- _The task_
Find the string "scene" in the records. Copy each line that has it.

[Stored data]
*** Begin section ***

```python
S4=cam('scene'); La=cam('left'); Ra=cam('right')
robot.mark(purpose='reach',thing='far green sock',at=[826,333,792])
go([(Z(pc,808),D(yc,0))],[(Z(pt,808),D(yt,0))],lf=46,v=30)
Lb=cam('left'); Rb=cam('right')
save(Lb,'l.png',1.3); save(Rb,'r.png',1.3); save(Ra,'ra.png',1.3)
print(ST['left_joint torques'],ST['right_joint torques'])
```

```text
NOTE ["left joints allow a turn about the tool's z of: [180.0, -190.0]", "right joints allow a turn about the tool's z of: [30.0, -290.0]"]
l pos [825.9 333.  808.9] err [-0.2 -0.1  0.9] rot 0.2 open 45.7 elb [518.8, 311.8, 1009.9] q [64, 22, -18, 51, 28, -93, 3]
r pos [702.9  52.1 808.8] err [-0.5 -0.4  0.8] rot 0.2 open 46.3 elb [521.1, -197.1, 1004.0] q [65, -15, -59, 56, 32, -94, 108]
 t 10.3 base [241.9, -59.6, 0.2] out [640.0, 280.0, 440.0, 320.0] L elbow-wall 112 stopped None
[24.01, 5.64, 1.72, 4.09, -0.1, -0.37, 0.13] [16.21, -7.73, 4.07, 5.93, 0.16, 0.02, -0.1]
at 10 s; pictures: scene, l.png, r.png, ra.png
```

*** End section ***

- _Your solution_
S4=cam('scene'); La=cam('left'); Ra=cam('right')
at 10 s; pictures: scene, l.png, r.png, ra.png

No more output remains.